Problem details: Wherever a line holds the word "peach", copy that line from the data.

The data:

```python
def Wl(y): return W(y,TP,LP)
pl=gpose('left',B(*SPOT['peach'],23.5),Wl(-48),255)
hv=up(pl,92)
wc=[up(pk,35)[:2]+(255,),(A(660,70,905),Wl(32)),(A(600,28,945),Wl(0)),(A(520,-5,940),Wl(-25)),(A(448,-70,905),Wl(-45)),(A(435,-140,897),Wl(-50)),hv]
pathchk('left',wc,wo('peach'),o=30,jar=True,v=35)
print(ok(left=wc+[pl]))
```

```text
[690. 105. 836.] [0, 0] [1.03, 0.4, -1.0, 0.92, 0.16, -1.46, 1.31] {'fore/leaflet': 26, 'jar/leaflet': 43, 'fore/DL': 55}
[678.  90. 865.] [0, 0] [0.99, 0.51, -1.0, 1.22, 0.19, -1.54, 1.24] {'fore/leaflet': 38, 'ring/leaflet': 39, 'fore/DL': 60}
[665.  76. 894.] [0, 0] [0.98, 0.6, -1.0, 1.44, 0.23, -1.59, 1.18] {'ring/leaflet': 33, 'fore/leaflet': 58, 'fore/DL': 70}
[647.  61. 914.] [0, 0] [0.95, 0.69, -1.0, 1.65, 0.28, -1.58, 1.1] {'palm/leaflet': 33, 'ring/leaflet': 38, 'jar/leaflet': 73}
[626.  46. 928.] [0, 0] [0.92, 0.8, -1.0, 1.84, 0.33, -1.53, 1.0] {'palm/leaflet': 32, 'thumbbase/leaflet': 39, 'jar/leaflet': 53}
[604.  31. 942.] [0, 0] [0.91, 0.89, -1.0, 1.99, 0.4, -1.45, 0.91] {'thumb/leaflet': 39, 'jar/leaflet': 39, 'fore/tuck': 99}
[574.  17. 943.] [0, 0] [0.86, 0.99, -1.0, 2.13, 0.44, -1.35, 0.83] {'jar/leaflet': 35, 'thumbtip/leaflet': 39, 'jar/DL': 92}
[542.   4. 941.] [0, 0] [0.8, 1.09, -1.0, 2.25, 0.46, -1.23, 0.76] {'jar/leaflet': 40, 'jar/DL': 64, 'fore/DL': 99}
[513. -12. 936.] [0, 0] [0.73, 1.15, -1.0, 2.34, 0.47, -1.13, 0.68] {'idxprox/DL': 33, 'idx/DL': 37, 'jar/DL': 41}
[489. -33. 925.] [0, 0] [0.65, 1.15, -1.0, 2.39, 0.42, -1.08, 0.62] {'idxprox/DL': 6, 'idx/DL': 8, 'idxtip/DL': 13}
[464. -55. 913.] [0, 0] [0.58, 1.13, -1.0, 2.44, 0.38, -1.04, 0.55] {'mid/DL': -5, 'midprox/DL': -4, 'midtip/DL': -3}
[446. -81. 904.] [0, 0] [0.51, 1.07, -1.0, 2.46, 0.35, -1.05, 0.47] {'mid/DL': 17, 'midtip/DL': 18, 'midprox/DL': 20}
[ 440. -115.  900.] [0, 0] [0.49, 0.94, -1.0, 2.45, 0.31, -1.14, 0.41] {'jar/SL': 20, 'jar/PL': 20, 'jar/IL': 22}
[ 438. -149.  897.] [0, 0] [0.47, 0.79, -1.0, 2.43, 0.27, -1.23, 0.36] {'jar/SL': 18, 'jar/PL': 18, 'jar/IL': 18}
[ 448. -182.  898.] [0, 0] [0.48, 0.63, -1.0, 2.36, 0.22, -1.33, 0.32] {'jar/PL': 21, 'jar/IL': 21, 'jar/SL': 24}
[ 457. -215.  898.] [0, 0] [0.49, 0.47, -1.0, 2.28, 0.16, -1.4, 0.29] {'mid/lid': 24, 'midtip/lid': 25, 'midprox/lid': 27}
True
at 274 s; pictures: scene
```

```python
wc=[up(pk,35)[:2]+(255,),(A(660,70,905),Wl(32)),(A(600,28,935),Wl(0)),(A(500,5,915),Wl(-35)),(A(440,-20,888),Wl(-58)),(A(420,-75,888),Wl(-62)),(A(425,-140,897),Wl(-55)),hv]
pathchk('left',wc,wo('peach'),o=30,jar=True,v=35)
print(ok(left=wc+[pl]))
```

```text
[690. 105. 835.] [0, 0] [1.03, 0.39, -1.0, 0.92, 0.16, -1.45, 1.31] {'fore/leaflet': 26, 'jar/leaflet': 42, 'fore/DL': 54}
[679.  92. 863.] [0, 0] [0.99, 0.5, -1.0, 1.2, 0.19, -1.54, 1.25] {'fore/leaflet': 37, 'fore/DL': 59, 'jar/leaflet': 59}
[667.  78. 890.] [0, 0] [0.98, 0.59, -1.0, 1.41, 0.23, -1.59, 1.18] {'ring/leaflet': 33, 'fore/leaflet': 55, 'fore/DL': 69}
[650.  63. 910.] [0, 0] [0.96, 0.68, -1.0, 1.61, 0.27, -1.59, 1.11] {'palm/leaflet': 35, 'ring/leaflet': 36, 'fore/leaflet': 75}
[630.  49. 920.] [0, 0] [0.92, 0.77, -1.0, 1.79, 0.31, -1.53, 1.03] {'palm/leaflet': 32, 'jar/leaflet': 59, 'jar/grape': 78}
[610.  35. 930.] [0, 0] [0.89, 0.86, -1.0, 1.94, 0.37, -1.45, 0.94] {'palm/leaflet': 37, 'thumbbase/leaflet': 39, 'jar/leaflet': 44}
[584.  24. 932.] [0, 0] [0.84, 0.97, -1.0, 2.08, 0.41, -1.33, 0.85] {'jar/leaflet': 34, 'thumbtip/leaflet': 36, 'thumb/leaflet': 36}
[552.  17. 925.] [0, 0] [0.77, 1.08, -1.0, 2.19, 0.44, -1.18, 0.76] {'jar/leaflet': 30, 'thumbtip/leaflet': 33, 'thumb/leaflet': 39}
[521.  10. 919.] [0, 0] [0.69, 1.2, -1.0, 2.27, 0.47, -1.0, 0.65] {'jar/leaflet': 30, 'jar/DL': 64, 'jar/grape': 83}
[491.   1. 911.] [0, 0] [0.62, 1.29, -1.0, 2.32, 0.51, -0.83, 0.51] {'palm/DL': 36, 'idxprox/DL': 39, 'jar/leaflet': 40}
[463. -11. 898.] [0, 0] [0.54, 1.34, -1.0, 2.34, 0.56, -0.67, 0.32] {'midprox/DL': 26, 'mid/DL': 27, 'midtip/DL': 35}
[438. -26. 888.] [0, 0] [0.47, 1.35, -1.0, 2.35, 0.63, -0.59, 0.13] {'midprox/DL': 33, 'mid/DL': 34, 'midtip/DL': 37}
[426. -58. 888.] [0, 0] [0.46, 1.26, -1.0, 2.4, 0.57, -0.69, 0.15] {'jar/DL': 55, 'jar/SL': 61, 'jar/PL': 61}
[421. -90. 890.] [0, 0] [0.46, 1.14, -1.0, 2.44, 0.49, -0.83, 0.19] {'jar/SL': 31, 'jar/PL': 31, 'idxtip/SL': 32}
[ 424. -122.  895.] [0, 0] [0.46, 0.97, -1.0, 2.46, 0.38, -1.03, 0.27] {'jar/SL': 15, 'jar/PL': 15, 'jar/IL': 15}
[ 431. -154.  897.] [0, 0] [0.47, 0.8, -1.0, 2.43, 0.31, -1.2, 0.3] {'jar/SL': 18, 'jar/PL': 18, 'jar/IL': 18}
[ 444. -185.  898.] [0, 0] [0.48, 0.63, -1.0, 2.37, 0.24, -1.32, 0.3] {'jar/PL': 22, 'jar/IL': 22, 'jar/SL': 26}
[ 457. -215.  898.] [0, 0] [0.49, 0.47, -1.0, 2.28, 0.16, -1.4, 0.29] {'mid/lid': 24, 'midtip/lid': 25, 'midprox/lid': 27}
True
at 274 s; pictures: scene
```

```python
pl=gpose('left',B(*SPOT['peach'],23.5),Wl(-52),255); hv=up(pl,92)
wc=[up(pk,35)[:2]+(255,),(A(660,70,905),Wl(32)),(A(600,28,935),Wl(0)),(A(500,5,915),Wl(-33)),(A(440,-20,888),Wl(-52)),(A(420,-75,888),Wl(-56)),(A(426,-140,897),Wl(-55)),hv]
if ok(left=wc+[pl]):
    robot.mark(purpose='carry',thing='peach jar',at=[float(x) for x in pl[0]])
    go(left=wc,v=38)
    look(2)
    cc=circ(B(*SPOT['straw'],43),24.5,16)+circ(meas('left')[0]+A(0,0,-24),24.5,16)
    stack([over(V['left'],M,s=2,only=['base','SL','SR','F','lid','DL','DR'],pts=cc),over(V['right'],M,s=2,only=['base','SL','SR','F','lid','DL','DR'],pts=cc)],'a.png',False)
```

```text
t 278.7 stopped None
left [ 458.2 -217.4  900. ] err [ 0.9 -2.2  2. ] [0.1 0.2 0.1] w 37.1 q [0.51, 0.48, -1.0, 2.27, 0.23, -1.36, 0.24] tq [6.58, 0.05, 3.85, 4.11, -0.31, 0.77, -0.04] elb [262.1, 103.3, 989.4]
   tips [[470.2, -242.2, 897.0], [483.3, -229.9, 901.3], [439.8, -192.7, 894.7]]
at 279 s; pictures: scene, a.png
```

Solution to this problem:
pl=gpose('left',B(*SPOT['peach'],23.5),Wl(-48),255)
pathchk('left',wc,wo('peach'),o=30,jar=True,v=35)
pathchk('left',wc,wo('peach'),o=30,jar=True,v=35)
pl=gpose('left',B(*SPOT['peach'],23.5),Wl(-52),255); hv=up(pl,92)
    robot.mark(purpose='carry',thing='peach jar',at=[float(x) for x in pl[0]])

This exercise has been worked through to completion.